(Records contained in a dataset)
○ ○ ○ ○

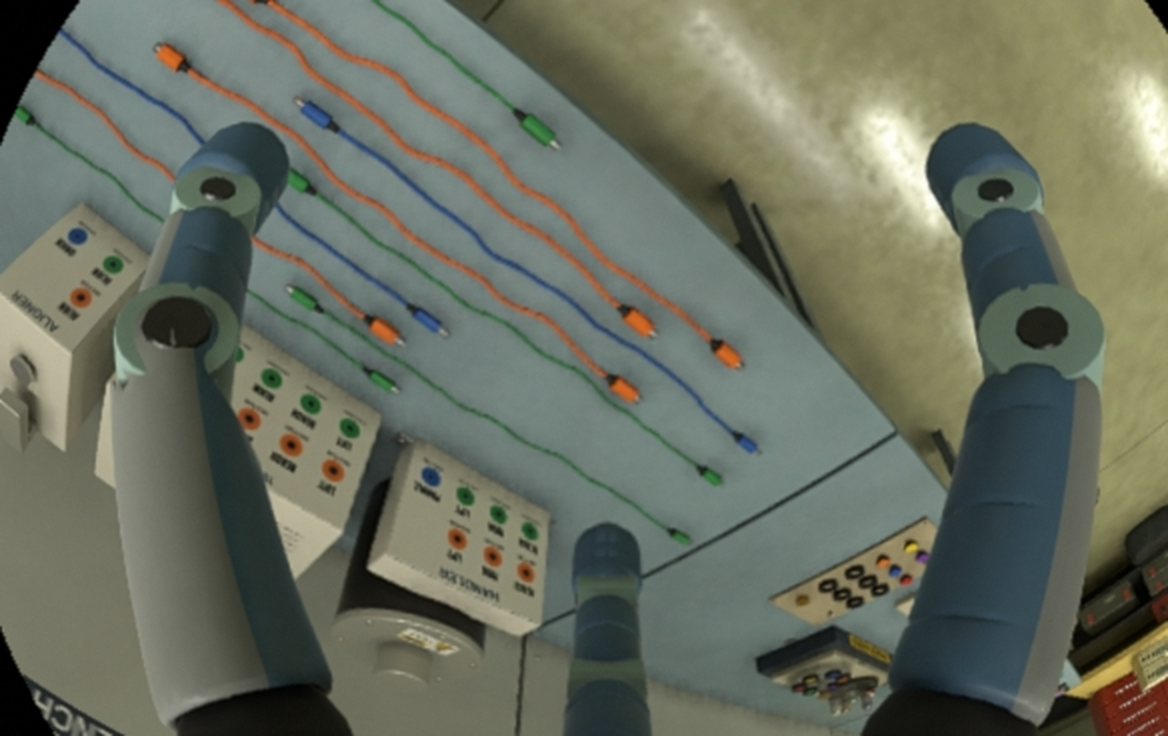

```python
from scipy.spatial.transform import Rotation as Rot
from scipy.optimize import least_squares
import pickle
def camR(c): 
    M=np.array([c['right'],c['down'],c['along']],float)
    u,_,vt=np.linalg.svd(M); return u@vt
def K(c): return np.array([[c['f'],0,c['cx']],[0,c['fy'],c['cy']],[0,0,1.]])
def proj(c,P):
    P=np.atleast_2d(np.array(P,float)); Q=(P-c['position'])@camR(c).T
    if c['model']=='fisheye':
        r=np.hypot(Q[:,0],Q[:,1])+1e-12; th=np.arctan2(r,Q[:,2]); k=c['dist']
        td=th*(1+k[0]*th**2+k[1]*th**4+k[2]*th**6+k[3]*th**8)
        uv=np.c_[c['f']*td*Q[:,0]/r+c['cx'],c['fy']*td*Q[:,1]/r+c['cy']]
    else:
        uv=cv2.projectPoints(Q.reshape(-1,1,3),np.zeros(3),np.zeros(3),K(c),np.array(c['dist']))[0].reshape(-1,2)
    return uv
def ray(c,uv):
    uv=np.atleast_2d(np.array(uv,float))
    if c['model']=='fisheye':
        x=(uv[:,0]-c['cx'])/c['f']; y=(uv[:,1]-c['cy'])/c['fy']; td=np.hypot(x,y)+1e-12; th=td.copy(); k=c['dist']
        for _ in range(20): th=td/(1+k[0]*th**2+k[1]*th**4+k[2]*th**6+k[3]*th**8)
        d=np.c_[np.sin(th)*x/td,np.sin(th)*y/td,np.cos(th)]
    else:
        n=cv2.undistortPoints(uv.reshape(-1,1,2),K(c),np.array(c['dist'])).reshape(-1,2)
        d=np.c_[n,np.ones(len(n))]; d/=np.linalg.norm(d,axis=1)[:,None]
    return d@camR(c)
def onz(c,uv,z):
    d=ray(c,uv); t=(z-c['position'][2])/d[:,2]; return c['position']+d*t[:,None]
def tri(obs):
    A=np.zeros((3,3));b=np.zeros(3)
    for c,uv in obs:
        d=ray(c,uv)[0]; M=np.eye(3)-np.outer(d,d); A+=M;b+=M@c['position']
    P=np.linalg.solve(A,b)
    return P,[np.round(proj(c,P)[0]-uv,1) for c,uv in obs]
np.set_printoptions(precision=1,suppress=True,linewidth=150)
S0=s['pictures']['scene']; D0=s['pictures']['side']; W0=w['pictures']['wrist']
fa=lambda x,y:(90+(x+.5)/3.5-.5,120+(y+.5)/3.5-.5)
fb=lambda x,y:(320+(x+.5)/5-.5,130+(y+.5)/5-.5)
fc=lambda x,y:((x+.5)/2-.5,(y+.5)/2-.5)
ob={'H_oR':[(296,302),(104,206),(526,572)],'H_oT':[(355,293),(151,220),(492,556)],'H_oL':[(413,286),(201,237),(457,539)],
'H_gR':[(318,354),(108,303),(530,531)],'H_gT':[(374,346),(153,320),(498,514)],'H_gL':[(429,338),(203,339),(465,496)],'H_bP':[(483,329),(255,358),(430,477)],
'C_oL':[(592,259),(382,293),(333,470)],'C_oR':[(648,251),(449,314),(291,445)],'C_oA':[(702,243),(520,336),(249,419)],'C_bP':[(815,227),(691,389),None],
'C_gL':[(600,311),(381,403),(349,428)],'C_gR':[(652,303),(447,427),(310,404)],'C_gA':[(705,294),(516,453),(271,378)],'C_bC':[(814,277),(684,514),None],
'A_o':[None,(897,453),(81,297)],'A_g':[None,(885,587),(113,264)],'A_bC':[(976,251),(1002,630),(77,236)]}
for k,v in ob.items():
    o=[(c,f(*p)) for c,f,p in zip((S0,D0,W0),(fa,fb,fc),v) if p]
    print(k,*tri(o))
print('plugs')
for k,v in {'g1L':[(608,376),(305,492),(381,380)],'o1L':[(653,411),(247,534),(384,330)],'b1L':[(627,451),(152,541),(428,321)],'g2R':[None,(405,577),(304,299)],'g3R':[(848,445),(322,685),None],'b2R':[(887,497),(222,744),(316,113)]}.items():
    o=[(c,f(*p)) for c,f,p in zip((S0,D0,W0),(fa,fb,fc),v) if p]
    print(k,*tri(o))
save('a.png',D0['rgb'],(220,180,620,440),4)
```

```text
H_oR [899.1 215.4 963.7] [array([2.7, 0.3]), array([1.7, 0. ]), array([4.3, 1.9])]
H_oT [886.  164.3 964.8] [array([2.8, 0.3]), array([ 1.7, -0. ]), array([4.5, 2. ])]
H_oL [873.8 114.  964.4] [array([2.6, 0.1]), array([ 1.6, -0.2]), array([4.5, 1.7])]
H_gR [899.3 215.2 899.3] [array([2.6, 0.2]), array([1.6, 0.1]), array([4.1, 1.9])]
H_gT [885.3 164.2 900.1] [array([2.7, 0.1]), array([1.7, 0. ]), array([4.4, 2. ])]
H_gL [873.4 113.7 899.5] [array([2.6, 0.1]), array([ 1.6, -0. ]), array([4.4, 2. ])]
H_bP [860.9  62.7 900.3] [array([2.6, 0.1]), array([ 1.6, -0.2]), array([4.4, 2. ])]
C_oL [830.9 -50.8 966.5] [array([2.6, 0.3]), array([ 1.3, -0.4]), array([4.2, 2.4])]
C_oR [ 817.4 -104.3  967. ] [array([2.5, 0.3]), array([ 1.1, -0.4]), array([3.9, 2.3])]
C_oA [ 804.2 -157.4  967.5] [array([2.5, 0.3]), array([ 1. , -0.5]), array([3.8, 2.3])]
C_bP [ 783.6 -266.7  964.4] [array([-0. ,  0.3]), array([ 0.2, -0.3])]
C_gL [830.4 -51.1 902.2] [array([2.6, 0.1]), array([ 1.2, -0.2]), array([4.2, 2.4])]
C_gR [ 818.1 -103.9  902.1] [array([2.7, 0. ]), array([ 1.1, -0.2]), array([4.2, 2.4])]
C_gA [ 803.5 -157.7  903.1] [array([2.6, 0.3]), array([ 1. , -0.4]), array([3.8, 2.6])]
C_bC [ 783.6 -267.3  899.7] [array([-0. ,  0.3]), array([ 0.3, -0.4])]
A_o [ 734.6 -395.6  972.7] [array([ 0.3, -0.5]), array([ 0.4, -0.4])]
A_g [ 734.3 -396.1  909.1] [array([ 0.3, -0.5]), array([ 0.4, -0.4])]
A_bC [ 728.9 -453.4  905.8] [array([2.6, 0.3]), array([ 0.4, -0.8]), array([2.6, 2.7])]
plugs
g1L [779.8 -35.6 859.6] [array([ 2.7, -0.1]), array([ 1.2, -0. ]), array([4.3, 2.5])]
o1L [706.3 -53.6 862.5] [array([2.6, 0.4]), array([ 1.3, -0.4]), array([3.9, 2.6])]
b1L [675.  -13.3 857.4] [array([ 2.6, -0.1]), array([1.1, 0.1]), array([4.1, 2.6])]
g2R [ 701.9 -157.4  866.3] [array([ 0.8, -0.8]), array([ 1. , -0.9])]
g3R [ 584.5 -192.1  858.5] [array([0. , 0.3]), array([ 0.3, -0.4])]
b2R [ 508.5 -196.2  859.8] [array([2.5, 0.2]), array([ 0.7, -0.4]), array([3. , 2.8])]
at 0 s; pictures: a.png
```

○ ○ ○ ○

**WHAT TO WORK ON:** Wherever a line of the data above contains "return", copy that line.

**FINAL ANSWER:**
    u,_,vt=np.linalg.svd(M); return u@vt
def K(c): return np.array([[c['f'],0,c['cx']],[0,c['fy'],c['cy']],[0,0,1.]])
    return uv
    return d@camR(c)
    d=ray(c,uv); t=(z-c['position'][2])/d[:,2]; return c['position']+d*t[:,None]
    return P,[np.round(proj(c,P)[0]-uv,1) for c,uv in obs]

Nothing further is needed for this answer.